Okay thank you that helps alot :) ill work on him. And how many times a day should i train with him?

At least twice a day 7 days per week.
 
Lots. I will assume you work and leave the house 5 days a week. Mornings are rough but if you can do it once at least before you leave that would be good. In the evening when you come home always greet him with enthusiasm. If you have had a stressful day give yourself a little time to relax and allow the stress to dissipate but handle him 2, 3, 4 times in the evening. Always end on a happy note, and be generous with a special treat. Pine nuts work well if he is food motivated.

This coming weekend, try to clear your calendar and devote it to him and focus your attention to him. Interact with him. Talk to him, ask him questions, this is the time you can act like a complete fool and dance in front of him, sway back and forth, sing songs to him. Your purpose in life is to make him want to be with you because you are fun!!! Macaws want to be in the center of the fun, not sitting on the side lines. Donovan lived in a house with 3 children that were home schooled and can imagine there was a lot of singing so it surprised me yet did not surprise me when Donovan started singing along with me. We'll never get a label or record any records but we have FUN and that is what it is about. Remember all those childhood songs you shoved into a corner of your brain, never to be sung again? This is the time to pull them back out, dust them off and use them. It doesn't matter if you forgot some of the words, just put in anything else, it won't matter. The part that matters is the connection you are starting to work on.

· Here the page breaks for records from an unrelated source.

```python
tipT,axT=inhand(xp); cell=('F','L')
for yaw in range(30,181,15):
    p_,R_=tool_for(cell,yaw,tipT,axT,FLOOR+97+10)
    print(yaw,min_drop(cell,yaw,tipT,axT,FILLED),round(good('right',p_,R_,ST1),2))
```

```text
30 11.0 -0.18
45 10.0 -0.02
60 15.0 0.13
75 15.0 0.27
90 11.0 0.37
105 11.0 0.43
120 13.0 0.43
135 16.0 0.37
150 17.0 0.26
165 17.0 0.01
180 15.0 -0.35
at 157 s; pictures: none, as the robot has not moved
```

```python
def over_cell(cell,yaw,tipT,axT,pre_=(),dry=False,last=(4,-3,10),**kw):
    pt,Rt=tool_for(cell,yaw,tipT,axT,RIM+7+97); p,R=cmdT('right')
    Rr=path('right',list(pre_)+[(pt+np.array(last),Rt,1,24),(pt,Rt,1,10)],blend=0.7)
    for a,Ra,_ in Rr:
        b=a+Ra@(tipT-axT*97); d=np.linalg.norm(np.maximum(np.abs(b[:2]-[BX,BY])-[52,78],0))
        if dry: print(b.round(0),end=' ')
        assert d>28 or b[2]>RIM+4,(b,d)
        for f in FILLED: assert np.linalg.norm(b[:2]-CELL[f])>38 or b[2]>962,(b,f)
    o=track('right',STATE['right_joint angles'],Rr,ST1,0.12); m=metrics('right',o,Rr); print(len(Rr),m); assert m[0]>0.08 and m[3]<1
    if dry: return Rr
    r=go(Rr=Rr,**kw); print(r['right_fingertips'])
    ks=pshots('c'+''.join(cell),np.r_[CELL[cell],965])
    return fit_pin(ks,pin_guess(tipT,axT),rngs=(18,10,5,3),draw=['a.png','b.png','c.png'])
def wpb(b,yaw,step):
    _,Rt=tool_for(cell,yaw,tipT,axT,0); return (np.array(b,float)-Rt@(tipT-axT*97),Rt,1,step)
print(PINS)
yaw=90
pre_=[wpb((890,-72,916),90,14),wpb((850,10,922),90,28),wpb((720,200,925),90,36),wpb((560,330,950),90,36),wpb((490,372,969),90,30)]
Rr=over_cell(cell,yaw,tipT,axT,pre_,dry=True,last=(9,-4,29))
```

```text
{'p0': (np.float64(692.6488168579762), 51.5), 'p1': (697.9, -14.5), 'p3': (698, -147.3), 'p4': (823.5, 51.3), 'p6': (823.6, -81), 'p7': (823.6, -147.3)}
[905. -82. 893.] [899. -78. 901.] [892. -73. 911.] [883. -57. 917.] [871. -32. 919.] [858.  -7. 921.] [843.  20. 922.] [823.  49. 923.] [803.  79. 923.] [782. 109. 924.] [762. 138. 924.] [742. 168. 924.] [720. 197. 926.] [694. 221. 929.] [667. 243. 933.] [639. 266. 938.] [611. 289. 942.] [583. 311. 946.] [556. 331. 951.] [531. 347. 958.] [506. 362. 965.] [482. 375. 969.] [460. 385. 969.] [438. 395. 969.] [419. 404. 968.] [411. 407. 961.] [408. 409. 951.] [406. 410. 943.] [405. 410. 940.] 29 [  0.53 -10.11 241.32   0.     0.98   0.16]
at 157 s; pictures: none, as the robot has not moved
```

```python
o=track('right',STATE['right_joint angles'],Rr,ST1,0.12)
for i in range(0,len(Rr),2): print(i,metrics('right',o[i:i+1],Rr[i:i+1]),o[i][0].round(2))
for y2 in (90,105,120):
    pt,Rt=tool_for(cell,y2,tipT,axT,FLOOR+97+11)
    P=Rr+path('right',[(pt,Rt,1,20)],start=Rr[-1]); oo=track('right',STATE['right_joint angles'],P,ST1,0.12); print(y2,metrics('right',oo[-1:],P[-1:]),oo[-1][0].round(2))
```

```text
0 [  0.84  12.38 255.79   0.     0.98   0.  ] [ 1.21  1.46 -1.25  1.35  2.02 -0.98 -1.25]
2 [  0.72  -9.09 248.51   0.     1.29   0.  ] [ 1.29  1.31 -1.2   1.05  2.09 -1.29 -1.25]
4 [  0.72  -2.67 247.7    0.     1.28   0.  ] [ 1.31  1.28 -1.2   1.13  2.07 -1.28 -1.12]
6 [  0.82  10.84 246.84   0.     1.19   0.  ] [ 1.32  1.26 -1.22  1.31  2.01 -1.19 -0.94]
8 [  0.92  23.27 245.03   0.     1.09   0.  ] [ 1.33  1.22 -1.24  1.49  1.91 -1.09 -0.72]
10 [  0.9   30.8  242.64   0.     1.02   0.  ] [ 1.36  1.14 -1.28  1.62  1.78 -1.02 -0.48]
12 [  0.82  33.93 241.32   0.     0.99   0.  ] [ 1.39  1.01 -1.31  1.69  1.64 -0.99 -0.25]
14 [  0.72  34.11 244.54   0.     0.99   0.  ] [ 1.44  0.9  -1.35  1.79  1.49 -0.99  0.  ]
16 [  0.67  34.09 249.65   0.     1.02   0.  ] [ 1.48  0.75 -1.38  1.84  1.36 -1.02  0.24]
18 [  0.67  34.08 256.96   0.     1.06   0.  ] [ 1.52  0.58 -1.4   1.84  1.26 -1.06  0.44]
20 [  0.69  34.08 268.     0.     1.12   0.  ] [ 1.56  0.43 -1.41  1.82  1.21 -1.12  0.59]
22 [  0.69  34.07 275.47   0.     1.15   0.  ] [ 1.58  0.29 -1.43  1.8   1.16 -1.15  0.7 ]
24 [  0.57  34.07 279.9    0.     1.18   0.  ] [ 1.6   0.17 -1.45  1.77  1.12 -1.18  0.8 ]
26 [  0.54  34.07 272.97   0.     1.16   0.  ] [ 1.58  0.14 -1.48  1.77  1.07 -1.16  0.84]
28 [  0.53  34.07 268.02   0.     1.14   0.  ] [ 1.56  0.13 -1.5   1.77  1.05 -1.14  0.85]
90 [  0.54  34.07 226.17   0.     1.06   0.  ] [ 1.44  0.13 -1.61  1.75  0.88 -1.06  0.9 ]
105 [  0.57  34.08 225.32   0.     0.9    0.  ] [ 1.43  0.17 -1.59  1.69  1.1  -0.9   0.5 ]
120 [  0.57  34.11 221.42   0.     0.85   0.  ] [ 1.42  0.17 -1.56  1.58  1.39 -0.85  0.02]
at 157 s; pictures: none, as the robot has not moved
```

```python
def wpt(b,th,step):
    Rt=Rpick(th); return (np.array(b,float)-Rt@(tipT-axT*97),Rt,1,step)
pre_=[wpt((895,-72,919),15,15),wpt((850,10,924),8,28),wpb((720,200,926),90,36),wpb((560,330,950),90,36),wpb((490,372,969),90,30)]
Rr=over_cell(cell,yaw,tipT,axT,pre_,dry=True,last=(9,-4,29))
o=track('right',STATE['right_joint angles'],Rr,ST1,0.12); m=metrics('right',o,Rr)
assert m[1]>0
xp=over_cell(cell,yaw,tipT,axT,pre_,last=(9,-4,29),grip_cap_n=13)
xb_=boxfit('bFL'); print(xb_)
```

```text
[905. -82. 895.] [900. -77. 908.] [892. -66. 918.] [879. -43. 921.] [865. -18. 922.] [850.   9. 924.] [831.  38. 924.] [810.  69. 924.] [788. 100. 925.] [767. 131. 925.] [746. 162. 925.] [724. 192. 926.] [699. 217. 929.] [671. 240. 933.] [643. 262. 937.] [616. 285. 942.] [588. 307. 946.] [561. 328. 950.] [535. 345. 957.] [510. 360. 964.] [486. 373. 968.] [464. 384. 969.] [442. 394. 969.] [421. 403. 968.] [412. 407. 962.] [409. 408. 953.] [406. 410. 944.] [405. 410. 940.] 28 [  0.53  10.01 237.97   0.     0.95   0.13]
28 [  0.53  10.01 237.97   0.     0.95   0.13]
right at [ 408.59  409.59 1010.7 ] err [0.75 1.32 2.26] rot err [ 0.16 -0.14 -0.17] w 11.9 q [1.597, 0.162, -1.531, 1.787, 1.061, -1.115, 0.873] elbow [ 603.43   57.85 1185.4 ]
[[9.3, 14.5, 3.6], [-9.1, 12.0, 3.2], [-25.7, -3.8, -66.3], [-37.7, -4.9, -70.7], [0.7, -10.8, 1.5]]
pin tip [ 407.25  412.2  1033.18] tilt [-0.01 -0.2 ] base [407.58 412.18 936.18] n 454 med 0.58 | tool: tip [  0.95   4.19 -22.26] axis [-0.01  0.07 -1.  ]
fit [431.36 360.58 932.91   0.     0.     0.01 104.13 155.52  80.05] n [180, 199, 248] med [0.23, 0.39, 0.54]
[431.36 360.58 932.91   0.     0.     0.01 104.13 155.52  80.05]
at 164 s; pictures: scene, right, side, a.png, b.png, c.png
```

I know a lot of people say to sit next to the cage and read a book but when I was to a seminar with Barbara Heidenreich she does not advocate that method because if a bird is uncomfortable with you he can't 'get away' from what he is fearing because you are sitting right there and he has no place to go. Birds do better if you interact with them from a distance. In your case, since you have had him for 4 years already, this should not apply to you but I want to put this out there.

Playing games such as peek-a-boo is something they get into and start establishing contact calls. Whistling is a great way. I can usually get Kalea to stop screaming by doing our wolf whistling or another one of our contact call we do.

The two of you might make huge changes at a time but even if they are only small steps those are important too and celebrate them and any little back steps - ignore them as there will be some of those in there too. Look at it as a long term project, not something that will be complete in a weeks time. Best to go in without a time frame in mind.

Oh, about the beak holding, you have to do that quickly so he doesn't see your hand coming in and do it from the side/top. If you bring your hand up from the bottom that would give him the opportunity to nail you with the beak.